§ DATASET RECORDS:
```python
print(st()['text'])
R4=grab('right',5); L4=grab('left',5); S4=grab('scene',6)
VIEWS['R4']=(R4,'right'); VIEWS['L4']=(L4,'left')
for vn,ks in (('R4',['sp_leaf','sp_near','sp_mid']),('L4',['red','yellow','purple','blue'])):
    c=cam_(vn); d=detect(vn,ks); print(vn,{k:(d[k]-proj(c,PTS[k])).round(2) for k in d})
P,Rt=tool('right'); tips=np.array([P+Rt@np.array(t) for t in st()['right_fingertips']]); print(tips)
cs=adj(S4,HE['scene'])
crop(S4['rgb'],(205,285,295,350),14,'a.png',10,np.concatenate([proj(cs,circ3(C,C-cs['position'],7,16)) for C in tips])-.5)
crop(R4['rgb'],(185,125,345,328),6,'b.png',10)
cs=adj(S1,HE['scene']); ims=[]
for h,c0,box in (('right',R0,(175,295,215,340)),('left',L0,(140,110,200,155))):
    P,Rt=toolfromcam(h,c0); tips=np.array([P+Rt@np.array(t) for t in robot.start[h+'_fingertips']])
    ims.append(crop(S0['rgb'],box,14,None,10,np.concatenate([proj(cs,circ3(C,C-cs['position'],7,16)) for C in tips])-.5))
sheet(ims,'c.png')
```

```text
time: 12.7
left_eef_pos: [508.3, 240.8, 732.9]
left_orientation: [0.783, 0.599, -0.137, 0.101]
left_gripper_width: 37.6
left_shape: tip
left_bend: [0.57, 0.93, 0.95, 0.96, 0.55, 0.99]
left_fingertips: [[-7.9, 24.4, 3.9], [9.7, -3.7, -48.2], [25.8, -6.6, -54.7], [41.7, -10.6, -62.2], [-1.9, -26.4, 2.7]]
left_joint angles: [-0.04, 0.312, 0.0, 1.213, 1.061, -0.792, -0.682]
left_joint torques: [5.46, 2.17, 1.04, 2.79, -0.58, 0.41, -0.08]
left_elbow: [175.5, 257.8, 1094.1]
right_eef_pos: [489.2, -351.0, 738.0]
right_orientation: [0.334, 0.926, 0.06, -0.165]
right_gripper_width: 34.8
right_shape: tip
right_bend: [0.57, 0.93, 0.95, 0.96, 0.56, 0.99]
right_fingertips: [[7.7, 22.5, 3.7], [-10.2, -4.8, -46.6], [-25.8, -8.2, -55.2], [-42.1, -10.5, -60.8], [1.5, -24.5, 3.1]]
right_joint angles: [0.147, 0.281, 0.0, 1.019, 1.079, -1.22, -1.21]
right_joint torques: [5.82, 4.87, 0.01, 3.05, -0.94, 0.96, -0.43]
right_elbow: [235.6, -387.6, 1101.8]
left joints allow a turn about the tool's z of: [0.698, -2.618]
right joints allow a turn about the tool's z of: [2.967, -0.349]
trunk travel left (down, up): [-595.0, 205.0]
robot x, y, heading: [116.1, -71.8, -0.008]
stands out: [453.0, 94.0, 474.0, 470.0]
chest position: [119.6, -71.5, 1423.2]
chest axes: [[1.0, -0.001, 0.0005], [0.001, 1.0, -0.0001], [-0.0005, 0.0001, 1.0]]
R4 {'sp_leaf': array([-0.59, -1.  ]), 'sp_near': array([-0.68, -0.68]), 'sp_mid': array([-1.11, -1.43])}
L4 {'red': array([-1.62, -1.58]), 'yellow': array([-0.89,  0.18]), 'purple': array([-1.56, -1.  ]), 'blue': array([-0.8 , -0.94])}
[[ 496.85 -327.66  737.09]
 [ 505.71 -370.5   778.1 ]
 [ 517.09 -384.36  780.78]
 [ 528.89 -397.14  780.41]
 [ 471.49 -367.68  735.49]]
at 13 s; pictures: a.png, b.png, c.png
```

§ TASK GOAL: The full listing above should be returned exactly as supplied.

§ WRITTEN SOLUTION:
```python
print(st()['text'])
R4=grab('right',5); L4=grab('left',5); S4=grab('scene',6)
VIEWS['R4']=(R4,'right'); VIEWS['L4']=(L4,'left')
for vn,ks in (('R4',['sp_leaf','sp_near','sp_mid']),('L4',['red','yellow','purple','blue'])):
    c=cam_(vn); d=detect(vn,ks); print(vn,{k:(d[k]-proj(c,PTS[k])).round(2) for k in d})
P,Rt=tool('right'); tips=np.array([P+Rt@np.array(t) for t in st()['right_fingertips']]); print(tips)
cs=adj(S4,HE['scene'])
crop(S4['rgb'],(205,285,295,350),14,'a.png',10,np.concatenate([proj(cs,circ3(C,C-cs['position'],7,16)) for C in tips])-.5)
crop(R4['rgb'],(185,125,345,328),6,'b.png',10)
cs=adj(S1,HE['scene']); ims=[]
for h,c0,box in (('right',R0,(175,295,215,340)),('left',L0,(140,110,200,155))):
    P,Rt=toolfromcam(h,c0); tips=np.array([P+Rt@np.array(t) for t in robot.start[h+'_fingertips']])
    ims.append(crop(S0['rgb'],box,14,None,10,np.concatenate([proj(cs,circ3(C,C-cs['position'],7,16)) for C in tips])-.5))
sheet(ims,'c.png')
```

```text
time: 12.7
left_eef_pos: [508.3, 240.8, 732.9]
left_orientation: [0.783, 0.599, -0.137, 0.101]
left_gripper_width: 37.6
left_shape: tip
left_bend: [0.57, 0.93, 0.95, 0.96, 0.55, 0.99]
left_fingertips: [[-7.9, 24.4, 3.9], [9.7, -3.7, -48.2], [25.8, -6.6, -54.7], [41.7, -10.6, -62.2], [-1.9, -26.4, 2.7]]
left_joint angles: [-0.04, 0.312, 0.0, 1.213, 1.061, -0.792, -0.682]
left_joint torques: [5.46, 2.17, 1.04, 2.79, -0.58, 0.41, -0.08]
left_elbow: [175.5, 257.8, 1094.1]
right_eef_pos: [489.2, -351.0, 738.0]
right_orientation: [0.334, 0.926, 0.06, -0.165]
right_gripper_width: 34.8
right_shape: tip
right_bend: [0.57, 0.93, 0.95, 0.96, 0.56, 0.99]
right_fingertips: [[7.7, 22.5, 3.7], [-10.2, -4.8, -46.6], [-25.8, -8.2, -55.2], [-42.1, -10.5, -60.8], [1.5, -24.5, 3.1]]
right_joint angles: [0.147, 0.281, 0.0, 1.019, 1.079, -1.22, -1.21]
right_joint torques: [5.82, 4.87, 0.01, 3.05, -0.94, 0.96, -0.43]
right_elbow: [235.6, -387.6, 1101.8]
left joints allow a turn about the tool's z of: [0.698, -2.618]
right joints allow a turn about the tool's z of: [2.967, -0.349]
trunk travel left (down, up): [-595.0, 205.0]
robot x, y, heading: [116.1, -71.8, -0.008]
stands out: [453.0, 94.0, 474.0, 470.0]
chest position: [119.6, -71.5, 1423.2]
chest axes: [[1.0, -0.001, 0.0005], [0.001, 1.0, -0.0001], [-0.0005, 0.0001, 1.0]]
R4 {'sp_leaf': array([-0.59, -1.  ]), 'sp_near': array([-0.68, -0.68]), 'sp_mid': array([-1.11, -1.43])}
L4 {'red': array([-1.62, -1.58]), 'yellow': array([-0.89,  0.18]), 'purple': array([-1.56, -1.  ]), 'blue': array([-0.8 , -0.94])}
[[ 496.85 -327.66  737.09]
 [ 505.71 -370.5   778.1 ]
 [ 517.09 -384.36  780.78]
 [ 528.89 -397.14  780.41]
 [ 471.49 -367.68  735.49]]
at 13 s; pictures: a.png, b.png, c.png
```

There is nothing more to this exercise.